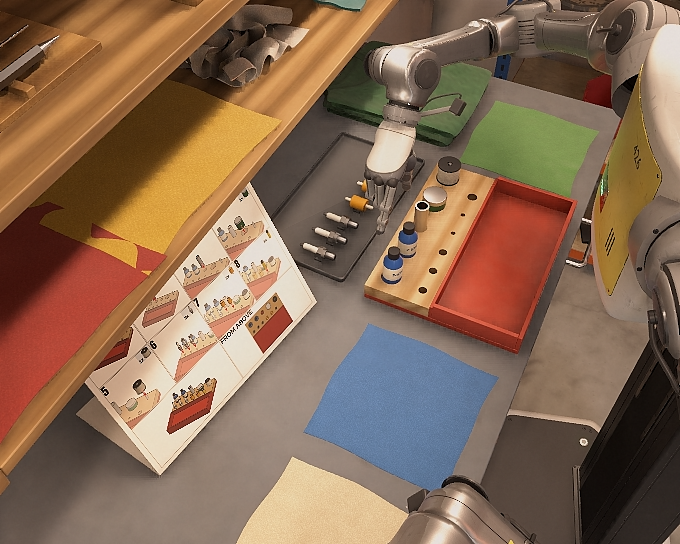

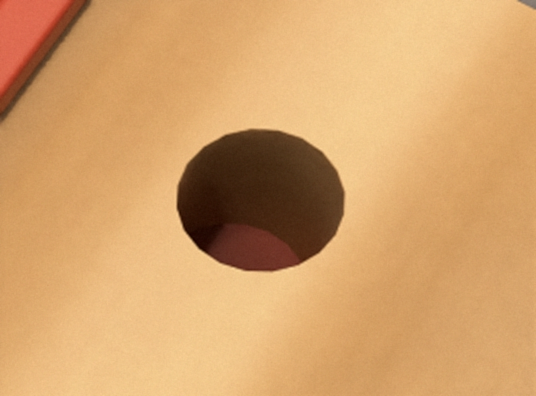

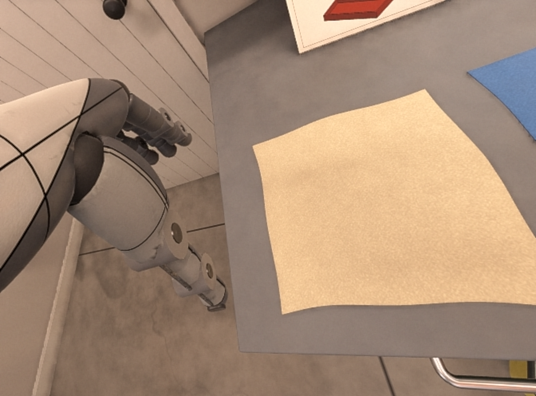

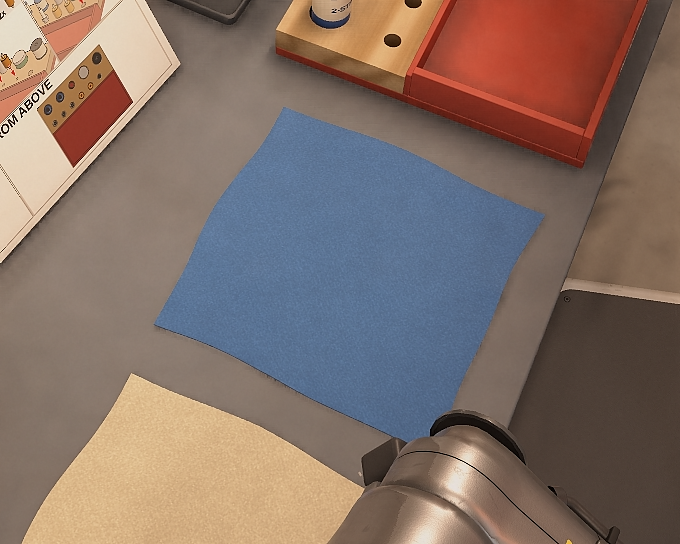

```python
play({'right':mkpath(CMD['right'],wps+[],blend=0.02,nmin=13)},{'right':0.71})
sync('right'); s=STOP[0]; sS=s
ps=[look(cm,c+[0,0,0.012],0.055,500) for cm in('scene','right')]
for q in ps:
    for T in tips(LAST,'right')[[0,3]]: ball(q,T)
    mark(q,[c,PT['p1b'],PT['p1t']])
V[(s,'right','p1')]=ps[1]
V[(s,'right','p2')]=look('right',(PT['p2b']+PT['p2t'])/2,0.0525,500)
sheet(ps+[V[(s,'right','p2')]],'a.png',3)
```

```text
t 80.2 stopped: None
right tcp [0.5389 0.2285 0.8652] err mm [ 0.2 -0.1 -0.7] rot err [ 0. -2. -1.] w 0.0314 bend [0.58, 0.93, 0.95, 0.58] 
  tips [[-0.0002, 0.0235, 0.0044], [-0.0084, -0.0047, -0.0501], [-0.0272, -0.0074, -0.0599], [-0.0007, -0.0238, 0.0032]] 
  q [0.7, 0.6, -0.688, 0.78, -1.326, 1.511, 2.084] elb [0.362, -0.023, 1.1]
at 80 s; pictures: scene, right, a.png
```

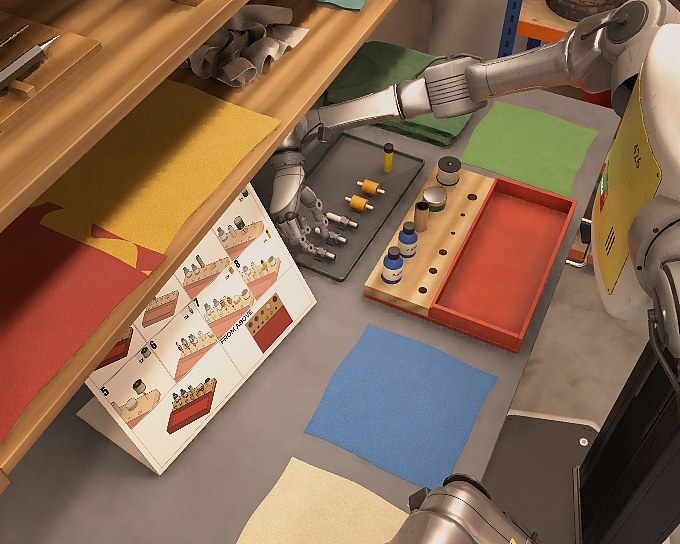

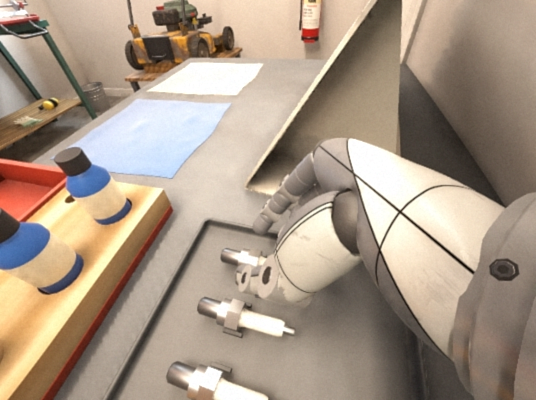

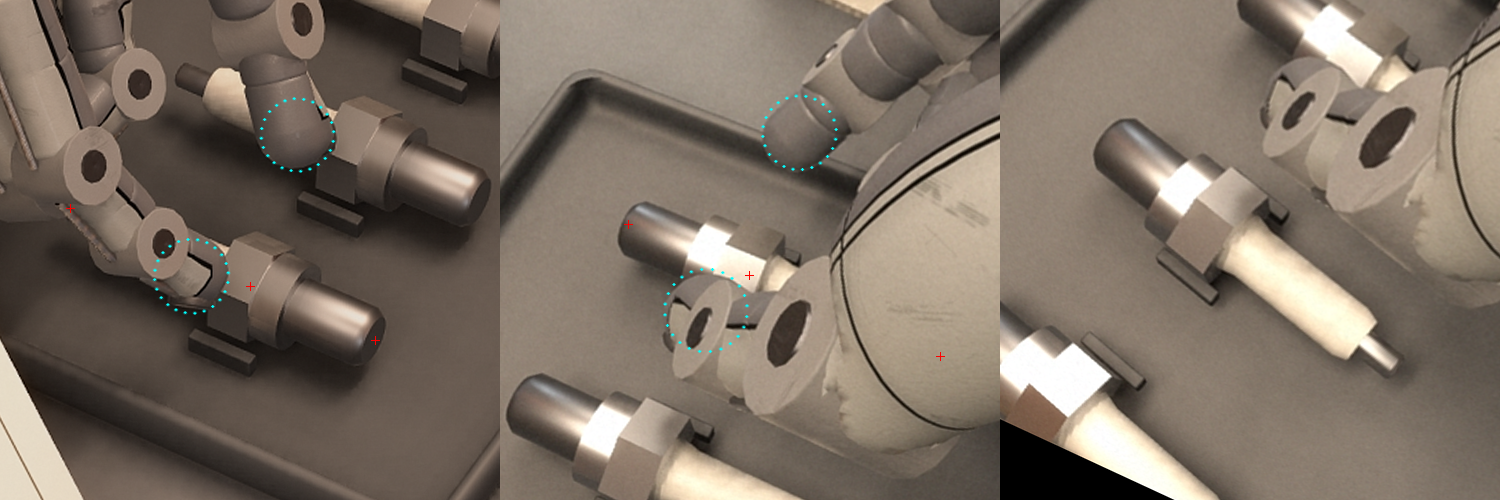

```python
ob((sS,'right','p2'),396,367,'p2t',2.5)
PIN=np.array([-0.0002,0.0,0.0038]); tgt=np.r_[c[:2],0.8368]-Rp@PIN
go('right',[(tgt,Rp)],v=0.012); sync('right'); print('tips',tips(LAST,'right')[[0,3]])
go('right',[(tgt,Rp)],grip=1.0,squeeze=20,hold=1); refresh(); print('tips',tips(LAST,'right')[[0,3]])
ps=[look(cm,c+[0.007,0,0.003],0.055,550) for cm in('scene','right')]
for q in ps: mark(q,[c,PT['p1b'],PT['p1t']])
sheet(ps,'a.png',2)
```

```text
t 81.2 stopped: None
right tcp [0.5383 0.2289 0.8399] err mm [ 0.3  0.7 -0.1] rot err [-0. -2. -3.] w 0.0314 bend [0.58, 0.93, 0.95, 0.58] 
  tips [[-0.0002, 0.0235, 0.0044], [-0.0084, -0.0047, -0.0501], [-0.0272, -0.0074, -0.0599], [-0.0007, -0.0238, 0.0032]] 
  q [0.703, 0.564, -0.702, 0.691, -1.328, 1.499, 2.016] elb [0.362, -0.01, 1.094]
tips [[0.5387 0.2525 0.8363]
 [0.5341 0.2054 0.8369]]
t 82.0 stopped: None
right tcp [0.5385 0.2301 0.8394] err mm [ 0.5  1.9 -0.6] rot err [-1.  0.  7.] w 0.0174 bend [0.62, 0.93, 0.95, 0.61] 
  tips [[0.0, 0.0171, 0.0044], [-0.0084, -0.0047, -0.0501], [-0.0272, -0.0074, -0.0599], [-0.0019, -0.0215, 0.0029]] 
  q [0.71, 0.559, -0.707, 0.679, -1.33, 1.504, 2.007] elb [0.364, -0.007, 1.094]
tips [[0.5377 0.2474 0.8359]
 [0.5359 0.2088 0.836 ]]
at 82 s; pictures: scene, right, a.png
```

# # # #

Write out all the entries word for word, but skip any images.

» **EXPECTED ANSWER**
```python
play({'right':mkpath(CMD['right'],wps+[],blend=0.02,nmin=13)},{'right':0.71})
sync('right'); s=STOP[0]; sS=s
ps=[look(cm,c+[0,0,0.012],0.055,500) for cm in('scene','right')]
for q in ps:
    for T in tips(LAST,'right')[[0,3]]: ball(q,T)
    mark(q,[c,PT['p1b'],PT['p1t']])
V[(s,'right','p1')]=ps[1]
V[(s,'right','p2')]=look('right',(PT['p2b']+PT['p2t'])/2,0.0525,500)
sheet(ps+[V[(s,'right','p2')]],'a.png',3)
```

```text
t 80.2 stopped: None
right tcp [0.5389 0.2285 0.8652] err mm [ 0.2 -0.1 -0.7] rot err [ 0. -2. -1.] w 0.0314 bend [0.58, 0.93, 0.95, 0.58] 
  tips [[-0.0002, 0.0235, 0.0044], [-0.0084, -0.0047, -0.0501], [-0.0272, -0.0074, -0.0599], [-0.0007, -0.0238, 0.0032]] 
  q [0.7, 0.6, -0.688, 0.78, -1.326, 1.511, 2.084] elb [0.362, -0.023, 1.1]
at 80 s; pictures: scene, right, a.png
```




```python
ob((sS,'right','p2'),396,367,'p2t',2.5)
PIN=np.array([-0.0002,0.0,0.0038]); tgt=np.r_[c[:2],0.8368]-Rp@PIN
go('right',[(tgt,Rp)],v=0.012); sync('right'); print('tips',tips(LAST,'right')[[0,3]])
go('right',[(tgt,Rp)],grip=1.0,squeeze=20,hold=1); refresh(); print('tips',tips(LAST,'right')[[0,3]])
ps=[look(cm,c+[0.007,0,0.003],0.055,550) for cm in('scene','right')]
for q in ps: mark(q,[c,PT['p1b'],PT['p1t']])
sheet(ps,'a.png',2)
```

```text
t 81.2 stopped: None
right tcp [0.5383 0.2289 0.8399] err mm [ 0.3  0.7 -0.1] rot err [-0. -2. -3.] w 0.0314 bend [0.58, 0.93, 0.95, 0.58] 
  tips [[-0.0002, 0.0235, 0.0044], [-0.0084, -0.0047, -0.0501], [-0.0272, -0.0074, -0.0599], [-0.0007, -0.0238, 0.0032]] 
  q [0.703, 0.564, -0.702, 0.691, -1.328, 1.499, 2.016] elb [0.362, -0.01, 1.094]
tips [[0.5387 0.2525 0.8363]
 [0.5341 0.2054 0.8369]]
t 82.0 stopped: None
right tcp [0.5385 0.2301 0.8394] err mm [ 0.5  1.9 -0.6] rot err [-1.  0.  7.] w 0.0174 bend [0.62, 0.93, 0.95, 0.61] 
  tips [[0.0, 0.0171, 0.0044], [-0.0084, -0.0047, -0.0501], [-0.0272, -0.0074, -0.0599], [-0.0019, -0.0215, 0.0029]] 
  q [0.71, 0.559, -0.707, 0.679, -1.33, 1.504, 2.007] elb [0.364, -0.007, 1.094]
tips [[0.5377 0.2474 0.8359]
 [0.5359 0.2088 0.836 ]]
at 82 s; pictures: scene, right, a.png
```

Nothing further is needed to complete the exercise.